Oracle RAC databases differ architecturally from noncluster Oracle databases in that each Oracle RAC database instance also has:
- At least one additional thread of redo for each instance
- An instance-specific undo tablespace
The combined processing power of the multiple servers can provide greater throughput and Oracle RAC scalability than is available from a single server.
Figure below shows how Oracle RAC is the Oracle Database option that provides a single system image for multiple servers to access one Oracle database. In Oracle RAC, each Oracle instance must run on a separate server.
Oracle RAC is a unique technology that provides high availability and scalability for all application types. The Oracle RAC infrastructure is also a key component for implementing the Oracle enterprise grid computing architecture.
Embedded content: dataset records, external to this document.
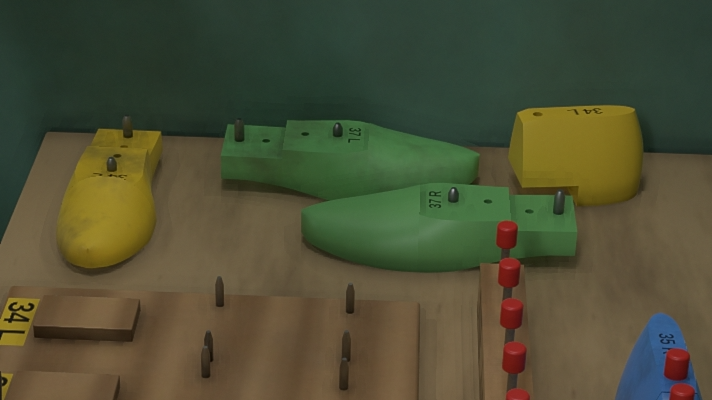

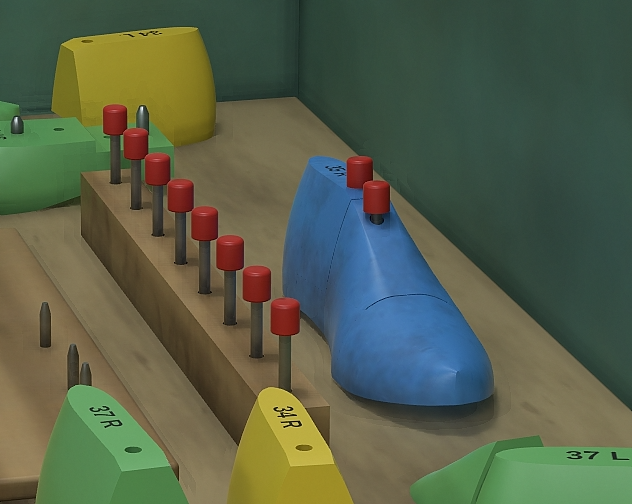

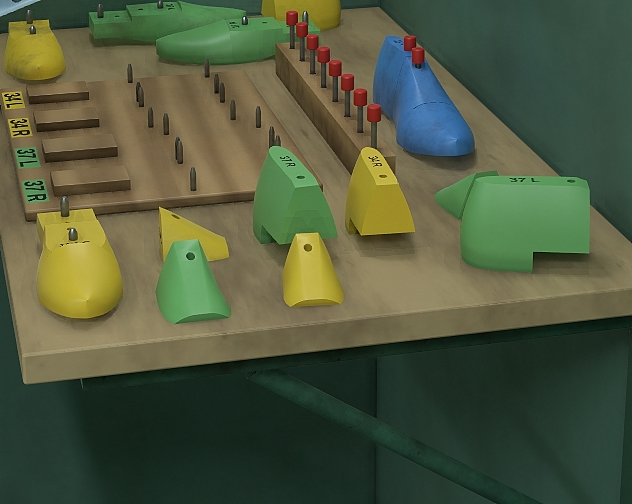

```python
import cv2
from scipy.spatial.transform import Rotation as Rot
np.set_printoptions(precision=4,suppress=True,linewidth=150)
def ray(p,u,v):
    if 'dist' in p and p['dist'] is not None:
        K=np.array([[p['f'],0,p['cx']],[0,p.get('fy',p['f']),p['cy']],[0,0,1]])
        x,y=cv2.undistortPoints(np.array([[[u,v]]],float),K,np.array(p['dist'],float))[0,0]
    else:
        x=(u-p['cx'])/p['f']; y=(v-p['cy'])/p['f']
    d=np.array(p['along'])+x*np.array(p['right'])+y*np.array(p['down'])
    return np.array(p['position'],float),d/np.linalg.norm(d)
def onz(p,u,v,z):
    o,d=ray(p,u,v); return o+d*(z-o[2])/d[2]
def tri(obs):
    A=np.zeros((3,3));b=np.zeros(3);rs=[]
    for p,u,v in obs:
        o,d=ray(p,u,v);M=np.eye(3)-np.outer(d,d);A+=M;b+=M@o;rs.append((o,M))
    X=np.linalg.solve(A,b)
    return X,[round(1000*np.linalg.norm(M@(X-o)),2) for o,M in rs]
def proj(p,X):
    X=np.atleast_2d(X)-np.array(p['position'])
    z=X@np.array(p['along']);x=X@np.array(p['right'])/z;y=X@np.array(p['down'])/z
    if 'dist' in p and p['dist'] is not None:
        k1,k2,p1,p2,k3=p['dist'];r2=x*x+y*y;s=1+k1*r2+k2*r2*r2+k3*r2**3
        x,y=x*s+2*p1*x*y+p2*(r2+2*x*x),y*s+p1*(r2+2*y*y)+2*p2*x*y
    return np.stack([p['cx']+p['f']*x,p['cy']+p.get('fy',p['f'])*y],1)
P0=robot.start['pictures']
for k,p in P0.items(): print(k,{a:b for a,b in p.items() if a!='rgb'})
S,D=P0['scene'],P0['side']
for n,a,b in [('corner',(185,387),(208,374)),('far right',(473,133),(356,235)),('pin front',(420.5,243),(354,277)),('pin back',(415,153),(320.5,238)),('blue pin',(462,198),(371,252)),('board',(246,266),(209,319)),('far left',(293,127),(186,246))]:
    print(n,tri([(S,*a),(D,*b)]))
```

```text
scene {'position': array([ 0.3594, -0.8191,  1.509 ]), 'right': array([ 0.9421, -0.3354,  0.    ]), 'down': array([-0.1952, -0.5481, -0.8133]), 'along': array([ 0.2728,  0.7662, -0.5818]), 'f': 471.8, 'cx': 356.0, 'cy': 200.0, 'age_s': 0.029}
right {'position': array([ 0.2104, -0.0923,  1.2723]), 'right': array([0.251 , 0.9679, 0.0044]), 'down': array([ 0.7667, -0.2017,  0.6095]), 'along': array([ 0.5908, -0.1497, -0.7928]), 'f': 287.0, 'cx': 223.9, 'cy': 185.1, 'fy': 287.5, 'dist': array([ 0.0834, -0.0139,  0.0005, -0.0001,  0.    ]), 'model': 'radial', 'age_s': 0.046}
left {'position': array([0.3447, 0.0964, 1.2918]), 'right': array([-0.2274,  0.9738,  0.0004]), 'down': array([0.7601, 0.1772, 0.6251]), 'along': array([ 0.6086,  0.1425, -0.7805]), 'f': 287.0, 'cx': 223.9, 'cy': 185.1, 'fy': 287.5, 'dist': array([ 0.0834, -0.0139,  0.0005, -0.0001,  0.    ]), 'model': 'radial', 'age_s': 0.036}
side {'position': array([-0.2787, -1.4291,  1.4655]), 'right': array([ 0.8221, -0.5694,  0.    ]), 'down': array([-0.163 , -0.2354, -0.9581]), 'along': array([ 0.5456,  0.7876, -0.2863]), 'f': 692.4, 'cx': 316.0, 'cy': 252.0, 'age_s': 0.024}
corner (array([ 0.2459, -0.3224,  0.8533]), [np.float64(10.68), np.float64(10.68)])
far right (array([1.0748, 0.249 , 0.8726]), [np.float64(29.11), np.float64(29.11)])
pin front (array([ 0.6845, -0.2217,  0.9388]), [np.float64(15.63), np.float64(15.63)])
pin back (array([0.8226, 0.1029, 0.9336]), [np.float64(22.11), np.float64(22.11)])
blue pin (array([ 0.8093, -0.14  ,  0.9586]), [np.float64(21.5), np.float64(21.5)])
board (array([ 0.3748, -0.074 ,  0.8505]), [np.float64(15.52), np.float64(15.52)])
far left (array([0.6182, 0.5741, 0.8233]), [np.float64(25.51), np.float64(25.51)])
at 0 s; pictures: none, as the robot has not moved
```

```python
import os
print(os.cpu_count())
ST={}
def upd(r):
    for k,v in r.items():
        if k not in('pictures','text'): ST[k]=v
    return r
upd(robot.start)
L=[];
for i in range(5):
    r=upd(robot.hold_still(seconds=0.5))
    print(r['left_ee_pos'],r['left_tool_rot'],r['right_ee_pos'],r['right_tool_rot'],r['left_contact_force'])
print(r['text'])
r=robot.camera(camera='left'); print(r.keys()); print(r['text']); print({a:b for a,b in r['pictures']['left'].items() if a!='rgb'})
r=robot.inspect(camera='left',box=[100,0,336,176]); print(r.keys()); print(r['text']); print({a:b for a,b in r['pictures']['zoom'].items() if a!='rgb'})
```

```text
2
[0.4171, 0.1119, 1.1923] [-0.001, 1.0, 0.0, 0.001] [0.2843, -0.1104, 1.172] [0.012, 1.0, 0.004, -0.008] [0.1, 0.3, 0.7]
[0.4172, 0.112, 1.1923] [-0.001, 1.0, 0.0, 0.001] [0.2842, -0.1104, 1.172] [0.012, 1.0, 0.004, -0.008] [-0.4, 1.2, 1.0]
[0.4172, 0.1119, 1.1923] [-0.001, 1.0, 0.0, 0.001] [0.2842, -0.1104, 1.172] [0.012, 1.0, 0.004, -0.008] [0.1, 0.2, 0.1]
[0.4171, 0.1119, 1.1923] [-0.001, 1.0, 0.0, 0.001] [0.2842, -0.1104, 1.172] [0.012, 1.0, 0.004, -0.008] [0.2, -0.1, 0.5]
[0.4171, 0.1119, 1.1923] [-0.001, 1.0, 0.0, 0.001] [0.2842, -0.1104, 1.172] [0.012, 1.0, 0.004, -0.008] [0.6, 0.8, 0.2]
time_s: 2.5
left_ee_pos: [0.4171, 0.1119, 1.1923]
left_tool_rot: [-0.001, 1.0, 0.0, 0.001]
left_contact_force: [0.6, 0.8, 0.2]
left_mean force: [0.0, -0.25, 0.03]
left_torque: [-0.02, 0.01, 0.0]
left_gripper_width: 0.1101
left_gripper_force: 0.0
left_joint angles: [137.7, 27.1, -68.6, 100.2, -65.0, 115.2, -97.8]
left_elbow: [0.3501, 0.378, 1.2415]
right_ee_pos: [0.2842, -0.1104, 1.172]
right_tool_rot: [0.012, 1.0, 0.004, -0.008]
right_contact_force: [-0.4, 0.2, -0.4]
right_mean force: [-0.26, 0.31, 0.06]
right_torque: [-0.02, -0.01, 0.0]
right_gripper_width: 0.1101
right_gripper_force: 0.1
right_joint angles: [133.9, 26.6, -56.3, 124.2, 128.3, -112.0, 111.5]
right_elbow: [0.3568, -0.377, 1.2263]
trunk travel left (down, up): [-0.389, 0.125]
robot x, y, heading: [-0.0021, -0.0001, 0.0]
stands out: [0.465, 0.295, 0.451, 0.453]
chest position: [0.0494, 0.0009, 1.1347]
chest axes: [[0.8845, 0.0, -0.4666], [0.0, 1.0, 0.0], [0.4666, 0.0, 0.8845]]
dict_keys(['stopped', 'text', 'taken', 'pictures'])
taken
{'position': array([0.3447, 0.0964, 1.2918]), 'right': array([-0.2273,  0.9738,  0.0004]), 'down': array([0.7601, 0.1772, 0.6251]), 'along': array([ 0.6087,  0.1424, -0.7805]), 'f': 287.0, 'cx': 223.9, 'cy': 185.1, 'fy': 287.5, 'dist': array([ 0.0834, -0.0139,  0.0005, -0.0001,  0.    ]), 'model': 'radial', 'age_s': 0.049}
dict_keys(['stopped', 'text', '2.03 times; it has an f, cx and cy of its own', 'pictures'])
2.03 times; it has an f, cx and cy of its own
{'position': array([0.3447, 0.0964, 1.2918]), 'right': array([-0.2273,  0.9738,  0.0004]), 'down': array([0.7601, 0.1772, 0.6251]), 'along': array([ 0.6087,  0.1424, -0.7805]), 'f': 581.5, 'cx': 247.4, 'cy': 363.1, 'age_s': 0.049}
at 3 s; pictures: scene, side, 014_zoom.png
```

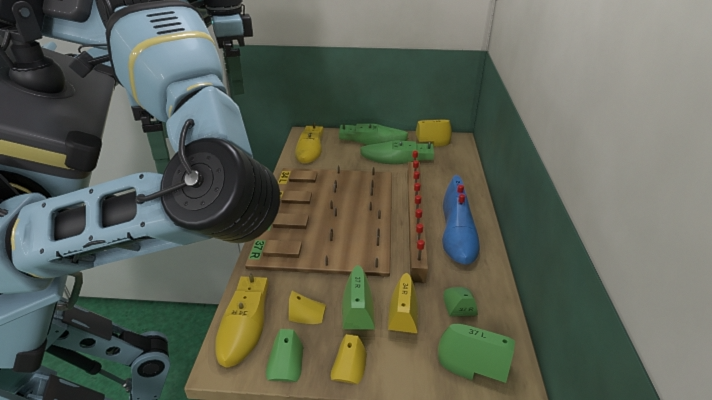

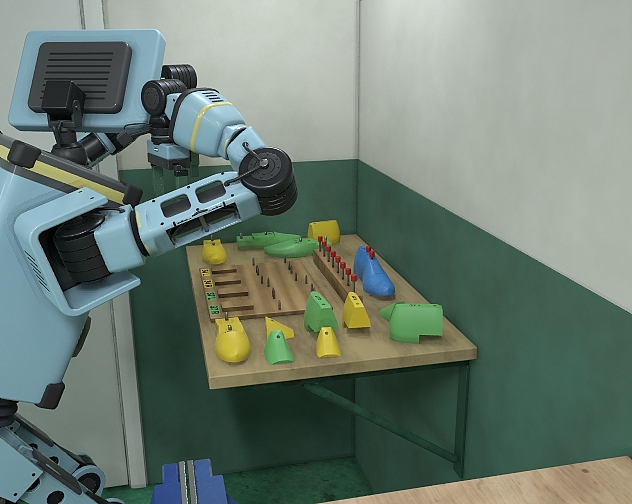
Having multiple instances access a single database prevents the server from being a single point of failure. Oracle RAC enables you to combine smaller commodity servers into a cluster to create scalable environments that support mission critical business applications. Applications that you deploy on Oracle RAC databases can operate without code changes.
Oracle Clusterware for Oracle RAC
Oracle Clusterware is designed for, and tightly integrated with, Oracle RAC. You can use Oracle Clusterware to manage high-availability operations in a cluster. When you create an Oracle RAC database using any of the management tools, the database is registered with and managed by Oracle Clusterware, along with the other required components such as the Virtual Internet Protocol (VIP) address, the Single Client Access Name (SCAN), the SCAN listener, Oracle Notification Service, and the Oracle Net listeners. These resources are automatically started when Oracle Clusterware starts the node and automatically restarted if they fail. The Oracle Clusterware daemons run on each node.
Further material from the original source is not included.